The government also attempted to deflate Marcos’ huge popularity by ‘unmasking’ him, revealing him to be Rafael Guillen Vicente, a former university lecturer. Unfortunately for them, Guillen’s biography showed nothing more sinister than the fact that he was educated, intelligent, principled, and had given up a comfortable middle-class lifestyle to live in poverty. As hi-tech planes bombed indigenous villages, demonstrations filled Mexico City, chanting ‘we are all Marcos’. Marcos’ response to his ‘unmasking’ was to quip “Is this new Marcos handsome? Recently they’ve been trying to make out I’m ugly, and it’s ruining my female fan mail.” After a week, the offensive was called off, but large tracts of land which had previously been EZLN territory were now controlled by the army. The long grind of peace talks began again.

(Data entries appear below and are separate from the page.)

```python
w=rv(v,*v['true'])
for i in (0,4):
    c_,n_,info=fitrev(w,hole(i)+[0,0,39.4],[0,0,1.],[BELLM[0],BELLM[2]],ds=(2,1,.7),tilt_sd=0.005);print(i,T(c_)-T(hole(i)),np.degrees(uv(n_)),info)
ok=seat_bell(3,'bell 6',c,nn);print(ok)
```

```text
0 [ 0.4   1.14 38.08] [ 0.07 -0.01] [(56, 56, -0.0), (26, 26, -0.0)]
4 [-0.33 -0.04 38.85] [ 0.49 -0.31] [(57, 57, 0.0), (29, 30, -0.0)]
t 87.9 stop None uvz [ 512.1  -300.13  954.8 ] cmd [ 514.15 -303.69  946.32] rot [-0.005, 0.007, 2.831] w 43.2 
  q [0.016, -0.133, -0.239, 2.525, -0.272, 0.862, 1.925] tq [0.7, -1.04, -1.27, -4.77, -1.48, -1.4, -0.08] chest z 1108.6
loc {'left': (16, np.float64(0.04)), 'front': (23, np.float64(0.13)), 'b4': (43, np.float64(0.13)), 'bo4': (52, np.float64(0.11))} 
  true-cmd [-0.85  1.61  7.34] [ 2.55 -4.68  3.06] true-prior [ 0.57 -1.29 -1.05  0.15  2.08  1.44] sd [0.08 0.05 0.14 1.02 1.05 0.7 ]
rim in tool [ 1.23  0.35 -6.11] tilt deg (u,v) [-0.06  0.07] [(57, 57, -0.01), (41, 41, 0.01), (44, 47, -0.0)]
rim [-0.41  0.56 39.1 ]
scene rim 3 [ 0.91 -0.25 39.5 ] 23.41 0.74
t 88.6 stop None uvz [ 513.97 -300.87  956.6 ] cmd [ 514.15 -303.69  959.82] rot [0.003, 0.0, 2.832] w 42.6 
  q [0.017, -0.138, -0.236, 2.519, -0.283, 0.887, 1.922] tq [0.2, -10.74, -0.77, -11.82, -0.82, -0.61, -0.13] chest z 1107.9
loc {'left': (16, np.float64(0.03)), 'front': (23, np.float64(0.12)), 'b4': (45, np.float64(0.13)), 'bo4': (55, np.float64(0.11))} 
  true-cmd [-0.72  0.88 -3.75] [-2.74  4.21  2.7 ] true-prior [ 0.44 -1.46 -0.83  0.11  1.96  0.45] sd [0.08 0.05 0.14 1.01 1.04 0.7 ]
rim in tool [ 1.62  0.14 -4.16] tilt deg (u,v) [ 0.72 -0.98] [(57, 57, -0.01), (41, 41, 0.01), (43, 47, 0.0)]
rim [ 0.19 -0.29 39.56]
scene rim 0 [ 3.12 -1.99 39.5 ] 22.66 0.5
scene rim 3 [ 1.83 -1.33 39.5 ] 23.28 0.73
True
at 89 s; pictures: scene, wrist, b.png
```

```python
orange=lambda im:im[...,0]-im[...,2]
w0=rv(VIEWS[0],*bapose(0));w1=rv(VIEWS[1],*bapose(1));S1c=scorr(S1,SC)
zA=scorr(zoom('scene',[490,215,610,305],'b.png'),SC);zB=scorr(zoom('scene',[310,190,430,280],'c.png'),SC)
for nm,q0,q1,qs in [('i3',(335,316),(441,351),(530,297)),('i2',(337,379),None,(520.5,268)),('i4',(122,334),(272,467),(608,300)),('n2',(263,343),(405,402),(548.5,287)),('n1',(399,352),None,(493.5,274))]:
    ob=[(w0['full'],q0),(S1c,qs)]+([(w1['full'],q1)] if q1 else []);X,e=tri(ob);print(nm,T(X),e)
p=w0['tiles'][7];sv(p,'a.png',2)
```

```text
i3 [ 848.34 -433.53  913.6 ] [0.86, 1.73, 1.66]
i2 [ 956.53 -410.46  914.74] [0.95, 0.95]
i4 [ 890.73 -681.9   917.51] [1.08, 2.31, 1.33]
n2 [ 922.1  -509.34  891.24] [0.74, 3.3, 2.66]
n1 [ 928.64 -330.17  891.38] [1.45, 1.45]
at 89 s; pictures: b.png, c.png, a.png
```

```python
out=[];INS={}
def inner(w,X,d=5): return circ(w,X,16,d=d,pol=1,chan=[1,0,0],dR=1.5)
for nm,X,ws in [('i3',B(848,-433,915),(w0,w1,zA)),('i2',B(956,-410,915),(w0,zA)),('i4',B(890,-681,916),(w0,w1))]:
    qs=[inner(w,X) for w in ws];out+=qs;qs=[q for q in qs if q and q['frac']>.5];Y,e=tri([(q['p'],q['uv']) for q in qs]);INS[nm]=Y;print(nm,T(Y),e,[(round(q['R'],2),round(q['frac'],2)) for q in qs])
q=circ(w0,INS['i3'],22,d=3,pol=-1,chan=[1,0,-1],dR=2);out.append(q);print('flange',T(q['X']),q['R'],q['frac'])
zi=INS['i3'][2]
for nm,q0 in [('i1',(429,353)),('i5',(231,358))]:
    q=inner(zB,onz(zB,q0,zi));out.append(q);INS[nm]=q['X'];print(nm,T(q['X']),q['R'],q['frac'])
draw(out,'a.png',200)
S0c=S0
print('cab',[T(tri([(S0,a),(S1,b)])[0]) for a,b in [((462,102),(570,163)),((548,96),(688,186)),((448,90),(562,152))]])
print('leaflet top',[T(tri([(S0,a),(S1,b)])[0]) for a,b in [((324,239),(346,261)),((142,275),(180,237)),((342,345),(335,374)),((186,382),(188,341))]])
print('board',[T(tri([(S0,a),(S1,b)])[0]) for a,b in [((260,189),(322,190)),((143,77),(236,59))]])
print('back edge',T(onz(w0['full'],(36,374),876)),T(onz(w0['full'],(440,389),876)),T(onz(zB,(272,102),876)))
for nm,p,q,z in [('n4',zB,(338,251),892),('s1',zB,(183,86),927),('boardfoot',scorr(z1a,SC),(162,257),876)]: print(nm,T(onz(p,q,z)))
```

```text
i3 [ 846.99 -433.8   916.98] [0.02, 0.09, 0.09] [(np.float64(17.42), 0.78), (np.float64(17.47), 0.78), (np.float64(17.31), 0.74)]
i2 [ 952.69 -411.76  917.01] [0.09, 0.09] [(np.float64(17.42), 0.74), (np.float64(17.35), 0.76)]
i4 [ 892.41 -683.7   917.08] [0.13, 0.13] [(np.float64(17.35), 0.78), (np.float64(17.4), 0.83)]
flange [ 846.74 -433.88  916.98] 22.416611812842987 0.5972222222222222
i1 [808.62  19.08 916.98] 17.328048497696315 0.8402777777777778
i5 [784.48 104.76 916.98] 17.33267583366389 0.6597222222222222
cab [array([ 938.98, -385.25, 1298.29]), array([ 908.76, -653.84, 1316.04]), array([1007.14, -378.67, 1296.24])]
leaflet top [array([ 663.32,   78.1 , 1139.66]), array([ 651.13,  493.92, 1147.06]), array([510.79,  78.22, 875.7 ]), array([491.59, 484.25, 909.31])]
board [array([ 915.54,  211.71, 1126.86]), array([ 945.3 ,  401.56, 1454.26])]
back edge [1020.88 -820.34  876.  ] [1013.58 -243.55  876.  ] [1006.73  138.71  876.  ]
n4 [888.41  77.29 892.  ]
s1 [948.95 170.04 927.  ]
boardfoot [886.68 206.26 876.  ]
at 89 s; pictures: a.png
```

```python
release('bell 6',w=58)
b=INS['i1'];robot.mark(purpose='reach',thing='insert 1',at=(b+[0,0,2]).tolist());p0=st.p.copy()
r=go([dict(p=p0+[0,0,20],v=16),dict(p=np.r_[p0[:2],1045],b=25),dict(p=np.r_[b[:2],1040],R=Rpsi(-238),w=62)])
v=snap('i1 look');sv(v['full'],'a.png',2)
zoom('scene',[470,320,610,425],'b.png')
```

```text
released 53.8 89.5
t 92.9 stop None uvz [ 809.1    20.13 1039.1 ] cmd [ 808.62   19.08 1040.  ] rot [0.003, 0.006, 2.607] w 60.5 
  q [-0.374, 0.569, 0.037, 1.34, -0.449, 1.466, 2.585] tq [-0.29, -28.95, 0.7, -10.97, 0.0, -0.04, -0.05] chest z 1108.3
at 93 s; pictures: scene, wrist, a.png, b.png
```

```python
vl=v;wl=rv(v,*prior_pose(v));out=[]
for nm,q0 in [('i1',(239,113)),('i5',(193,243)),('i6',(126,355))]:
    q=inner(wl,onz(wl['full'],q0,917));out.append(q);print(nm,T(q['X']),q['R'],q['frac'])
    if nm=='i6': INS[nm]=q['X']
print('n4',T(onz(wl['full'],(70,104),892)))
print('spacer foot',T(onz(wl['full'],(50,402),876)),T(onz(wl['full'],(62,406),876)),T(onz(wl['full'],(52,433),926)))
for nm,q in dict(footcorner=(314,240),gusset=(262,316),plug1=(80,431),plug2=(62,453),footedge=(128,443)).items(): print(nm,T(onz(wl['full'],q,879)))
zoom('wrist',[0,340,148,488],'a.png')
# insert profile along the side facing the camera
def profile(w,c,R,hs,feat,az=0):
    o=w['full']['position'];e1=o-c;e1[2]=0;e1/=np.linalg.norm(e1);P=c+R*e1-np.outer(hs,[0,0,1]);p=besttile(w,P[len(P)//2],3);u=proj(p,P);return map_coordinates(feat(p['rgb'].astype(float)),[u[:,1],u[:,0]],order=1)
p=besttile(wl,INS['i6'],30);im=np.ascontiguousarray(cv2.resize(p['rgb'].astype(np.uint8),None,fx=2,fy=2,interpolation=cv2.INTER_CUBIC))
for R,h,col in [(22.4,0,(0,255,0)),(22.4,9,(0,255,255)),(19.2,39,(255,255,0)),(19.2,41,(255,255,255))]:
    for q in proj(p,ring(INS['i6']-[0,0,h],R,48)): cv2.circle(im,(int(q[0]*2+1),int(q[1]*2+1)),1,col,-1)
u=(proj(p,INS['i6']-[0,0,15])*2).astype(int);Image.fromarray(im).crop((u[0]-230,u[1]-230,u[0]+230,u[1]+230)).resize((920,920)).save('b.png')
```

One thing is certain, however. Mexican politics has never been the same since the uprising, nor is it likely to be so again. The Zapatistas claimed that they wanted to tear off the first world mask which the country had put on; in that, they could hardly have been more successful.

“Ever since January we live in a new Mexico,” wrote Elena Poniatskowa, a Mexico city journalist. “Before, we scarcely spoke of misery in our country, and the poor were easily ignored. The poverty of ‘the others’ became part of daily life - it was our landscape.” In the summer of ‘95, a survey showed that 82 per cent of Mexicans believed that the basic demands of the Zapatistas were the basic demands of the Mexican people.

It’s also possible that the uprising will have repercussions beyond the boundaries of Mexico. As the first organised revolt against the New World Order, The Zapatistas proved that despite the death of Communism, resistance to the oppressive hand of market forces is by no means over - in fact, it is probably just beginning.